If $V(x)$ is an even function, then $\psi(x)$ can always be taken to be either even or odd (in an analogous manner to the second part of this question).

Solution:

Suppose that the separation constant is not real, i.e. $E = E_0 + i\Gamma$ where $E_0,\Gamma \in \mathbb{R}$. Then for the time-dependent portion of the Shrodinger equation: $$i\hbar \frac{d\phi}{dt} = (E_0 + i\Gamma)\phi$$ $$\phi(t) = e^{\Gamma t/\hbar}e^{-iE_0t/\hbar}$$ So we've picked up an additional $e^{\Gamma t/\hbar}$ term that grows with time.

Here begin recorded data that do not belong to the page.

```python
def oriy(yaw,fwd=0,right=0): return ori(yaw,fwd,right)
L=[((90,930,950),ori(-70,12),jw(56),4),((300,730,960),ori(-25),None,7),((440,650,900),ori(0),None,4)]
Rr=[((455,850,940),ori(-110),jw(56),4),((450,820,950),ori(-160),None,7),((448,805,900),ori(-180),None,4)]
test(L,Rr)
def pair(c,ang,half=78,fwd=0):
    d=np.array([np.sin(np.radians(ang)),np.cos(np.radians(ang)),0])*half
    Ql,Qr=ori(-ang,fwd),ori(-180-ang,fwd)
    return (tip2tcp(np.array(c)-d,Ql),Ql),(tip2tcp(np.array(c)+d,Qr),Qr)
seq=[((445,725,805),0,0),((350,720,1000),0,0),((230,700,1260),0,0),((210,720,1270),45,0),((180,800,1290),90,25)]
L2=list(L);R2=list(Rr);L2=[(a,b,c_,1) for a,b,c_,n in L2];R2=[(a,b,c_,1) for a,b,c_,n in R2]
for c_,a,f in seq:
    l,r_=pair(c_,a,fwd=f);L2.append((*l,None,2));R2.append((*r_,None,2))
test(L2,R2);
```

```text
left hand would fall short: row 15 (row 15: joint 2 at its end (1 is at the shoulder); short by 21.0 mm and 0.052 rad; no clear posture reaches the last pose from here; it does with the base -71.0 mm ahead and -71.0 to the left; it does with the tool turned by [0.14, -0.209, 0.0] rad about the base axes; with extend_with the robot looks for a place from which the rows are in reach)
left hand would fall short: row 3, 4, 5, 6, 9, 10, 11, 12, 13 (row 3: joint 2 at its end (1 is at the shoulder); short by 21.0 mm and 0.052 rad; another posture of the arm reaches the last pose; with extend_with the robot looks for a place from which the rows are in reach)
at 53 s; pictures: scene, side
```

This cannot be true for normalizable functions (as they are supposed to stay normalizable, but this implies the function grows and grows with time)
Consider the time-independent Shrodinger equation: $$-\frac{\hbar^2}{2m}\frac{d^2\psi}{dx^2} + V\psi = E\psi$$ Notice that if $\psi$ is a solution to this equation (for some $E$), then $\psi^*$ is also a solution for the same $E$. This implies $(\psi+\psi^*)$ and $i(\psi-\psi^*)$ are both also solutions to the equation for the same $E$. Notice however that both of these solutions are purely real (!!) This implies: $$\psi = \frac{1}{2}(\psi + \psi^*) + \frac{1}{2}i^3 (i(\psi - \psi^*))$$ is a linear combination of real solutions to the time-independent Shrodinger equation, hence arbitrary solution $\psi$ can always been expressed as a linear combination of real solutions.

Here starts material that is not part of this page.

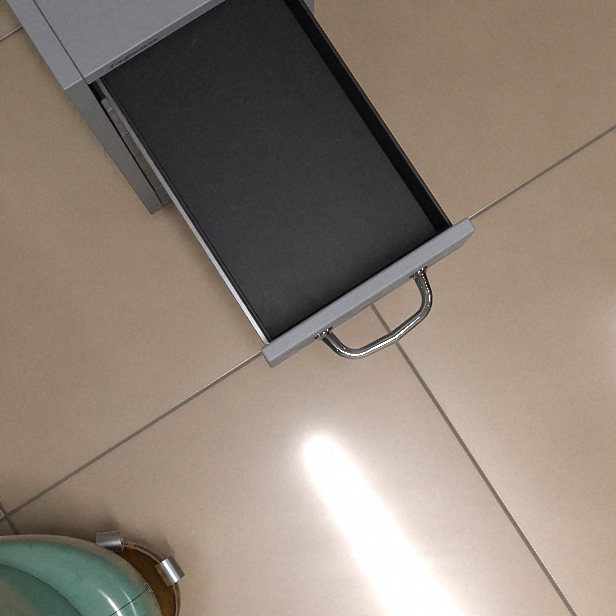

Consider the time-independent Shrodinger equation $$-\frac{\hbar^2}{2m}\frac{d^2\psi}{dx^2} + V\psi = E\psi$$ Suppose $V$ is an even function, and that $psi(x)$ is one solution to the equation. Notice then that: $$-\frac{\hbar^2}{2m}\frac{d^2\psi(-x)}{dx^2} + V(x)\psi(-x) = -\frac{\hbar^2}{2m}\frac{d^2\psi(-x)}{dx^2} + V(-x)\psi(-x)=E\psi(-x)$$ Therefore $\psi(-x)$ is also a solution for the same $E$. Notice however that $(\psi(x)+\psi(-x))$ is an even function, and that $(\psi(x)-\psi(-x))$ is an odd function. Hence $$\psi(x) = \frac{1}{2}(\psi(x)+\psi(-x)) + \frac{1}{2}(\psi(x)-\psi(-x))$$ for arbitrary $\psi(x)$ expresses it as a linear combination of even and odd functions.

Solution:
Consider the time-independent Shrodinger equation: $$-\frac{\hbar^2}{2m}\frac{d^2\psi}{dx^2} + V\psi = E\psi$$ Rearranging, we have: $$\frac{d^2\psi}{dx^2} = \frac{2m}{\hbar^2}[V(x) - E]\psi$$ If $E < V_{\text{min}}$, then $\psi$ and its second derivative always have the same sign. This function cannot possibly be normalized, since if $\psi$ is ever positive, then it will have positive curvature and curve away from the axis, and become increasing positive. Similarly, if $\psi$ is ever negative, it will have negative curvature and curve away from the axis, and become increasingly negative.